Friday, January 6, 2017

University of Sydney X-lab

Yesterday University of Sydney held an open day. I took the opportunity to join a tour of the Charles Perkins Centre and its X-lab. The building has space for 1500 undergraduates, 900 medical researchers, and higher degree students. One feature of the building is the way the undergraduates can mingle with researchers and medical doctors.

The building has an atrium with curved balconies and a sinuous staircase offering an alternative to the lifts. There is the usual modern layout with open plan in the middle and meeting rooms around the outside, with glass walls.

The standout feature is the "X-lab wet lab". This has rows of lab benches, with each of 240 students getting a touch screen computer on an arm. Four instructor stations are equipped with cameras so the students can see their instructor, and the experiment they are performing close up on screen. There are directional loudspeakers in the ceilings above the benches, to allow students to listen to one of the four instructors.

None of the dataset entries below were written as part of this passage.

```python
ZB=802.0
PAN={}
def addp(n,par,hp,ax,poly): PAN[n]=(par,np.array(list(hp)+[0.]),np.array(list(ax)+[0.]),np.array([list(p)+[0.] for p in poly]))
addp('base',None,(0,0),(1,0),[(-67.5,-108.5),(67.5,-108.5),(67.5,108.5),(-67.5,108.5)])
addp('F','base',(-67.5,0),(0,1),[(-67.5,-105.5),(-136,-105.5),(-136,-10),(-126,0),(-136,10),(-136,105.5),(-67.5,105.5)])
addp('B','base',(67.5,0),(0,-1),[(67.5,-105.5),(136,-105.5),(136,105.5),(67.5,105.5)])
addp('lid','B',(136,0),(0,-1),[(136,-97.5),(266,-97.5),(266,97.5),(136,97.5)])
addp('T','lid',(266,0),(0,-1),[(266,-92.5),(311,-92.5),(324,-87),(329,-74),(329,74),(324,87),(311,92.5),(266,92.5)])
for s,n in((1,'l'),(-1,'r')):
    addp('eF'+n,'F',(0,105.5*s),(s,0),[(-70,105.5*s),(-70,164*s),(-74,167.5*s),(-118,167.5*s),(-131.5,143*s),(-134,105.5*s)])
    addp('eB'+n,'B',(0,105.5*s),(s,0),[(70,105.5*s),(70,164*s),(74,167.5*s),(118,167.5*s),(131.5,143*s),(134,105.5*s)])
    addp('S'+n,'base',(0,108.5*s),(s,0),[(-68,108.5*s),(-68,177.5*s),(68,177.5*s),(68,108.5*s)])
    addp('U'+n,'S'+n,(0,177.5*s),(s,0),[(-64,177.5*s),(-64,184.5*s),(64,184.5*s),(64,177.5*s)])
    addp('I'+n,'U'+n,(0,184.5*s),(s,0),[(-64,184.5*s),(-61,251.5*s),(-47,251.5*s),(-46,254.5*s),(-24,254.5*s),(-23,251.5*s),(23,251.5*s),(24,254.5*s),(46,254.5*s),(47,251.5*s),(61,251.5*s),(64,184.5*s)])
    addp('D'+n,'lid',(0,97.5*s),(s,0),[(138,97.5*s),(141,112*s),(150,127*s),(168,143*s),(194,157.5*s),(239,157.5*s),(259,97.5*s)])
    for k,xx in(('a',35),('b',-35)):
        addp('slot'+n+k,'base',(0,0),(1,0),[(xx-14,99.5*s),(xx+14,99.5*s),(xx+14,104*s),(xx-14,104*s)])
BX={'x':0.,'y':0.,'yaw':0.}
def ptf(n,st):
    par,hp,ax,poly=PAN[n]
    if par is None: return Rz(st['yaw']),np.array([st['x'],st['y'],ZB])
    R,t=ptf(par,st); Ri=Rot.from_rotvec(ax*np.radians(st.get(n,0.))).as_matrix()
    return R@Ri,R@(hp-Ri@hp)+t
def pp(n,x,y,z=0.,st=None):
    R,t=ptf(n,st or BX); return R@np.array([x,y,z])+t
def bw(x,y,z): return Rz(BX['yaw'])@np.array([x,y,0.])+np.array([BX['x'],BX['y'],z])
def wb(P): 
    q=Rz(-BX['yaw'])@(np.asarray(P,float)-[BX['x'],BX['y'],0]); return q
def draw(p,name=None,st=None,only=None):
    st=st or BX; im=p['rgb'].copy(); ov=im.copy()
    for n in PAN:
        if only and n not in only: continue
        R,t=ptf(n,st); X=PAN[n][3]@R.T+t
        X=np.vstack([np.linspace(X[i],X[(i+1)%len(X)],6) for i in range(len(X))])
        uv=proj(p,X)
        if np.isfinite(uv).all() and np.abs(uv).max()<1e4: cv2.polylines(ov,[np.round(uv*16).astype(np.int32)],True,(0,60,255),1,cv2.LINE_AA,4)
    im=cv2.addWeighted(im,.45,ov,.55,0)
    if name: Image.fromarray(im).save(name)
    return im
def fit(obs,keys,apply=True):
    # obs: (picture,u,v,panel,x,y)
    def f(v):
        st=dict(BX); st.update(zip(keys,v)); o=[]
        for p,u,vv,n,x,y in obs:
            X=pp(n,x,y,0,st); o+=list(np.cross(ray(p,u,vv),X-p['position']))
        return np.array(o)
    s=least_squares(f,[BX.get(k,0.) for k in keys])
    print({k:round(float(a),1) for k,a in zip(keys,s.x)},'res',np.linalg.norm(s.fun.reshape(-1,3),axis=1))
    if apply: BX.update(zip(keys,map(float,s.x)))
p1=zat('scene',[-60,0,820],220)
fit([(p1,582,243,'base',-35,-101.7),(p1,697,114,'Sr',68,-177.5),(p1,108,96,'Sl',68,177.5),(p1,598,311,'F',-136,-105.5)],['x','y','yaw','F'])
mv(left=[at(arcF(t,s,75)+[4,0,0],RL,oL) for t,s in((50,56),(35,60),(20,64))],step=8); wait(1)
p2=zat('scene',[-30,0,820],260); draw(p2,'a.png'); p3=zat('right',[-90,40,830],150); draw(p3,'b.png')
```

The x-lab provides an advanced teaching environment, but is not perfect. The directional speakers work well enough, but are an expensive solution. A lower cost alternative would be to divide the room into four zones, with a row of equipment cabinets separating the zones. Low cost loudspeakers (or the speakers in the computers) in each zone would then have provided adequate sound separation. Alternatively headphones could be used, which would also allow the students to speak to the instructor: a technique I have dubbed the "silent lecture".

The DELL touchscreen computers, at about 36 inch, are somewhat oversize and tend to dominate the room. Smaller touch screens, of around 15 inch, might be more suitable (and cheaper).

The operator consoles at the ends of the benches are well equipped, but the screens here are also large and make the instructor hard to see. It might be useful to have the instructors station raised and smaller screens used.

The building also has "dry" teaching rooms, with a microscope for each student and a large computer monitor. There are also  conventional teaching rooms and informal group spaces for students. A surprise is that under the entrance to the building is a very large lecture theater. This is a good use of space, as a lecture theater d does not require a view and so can be placed underground.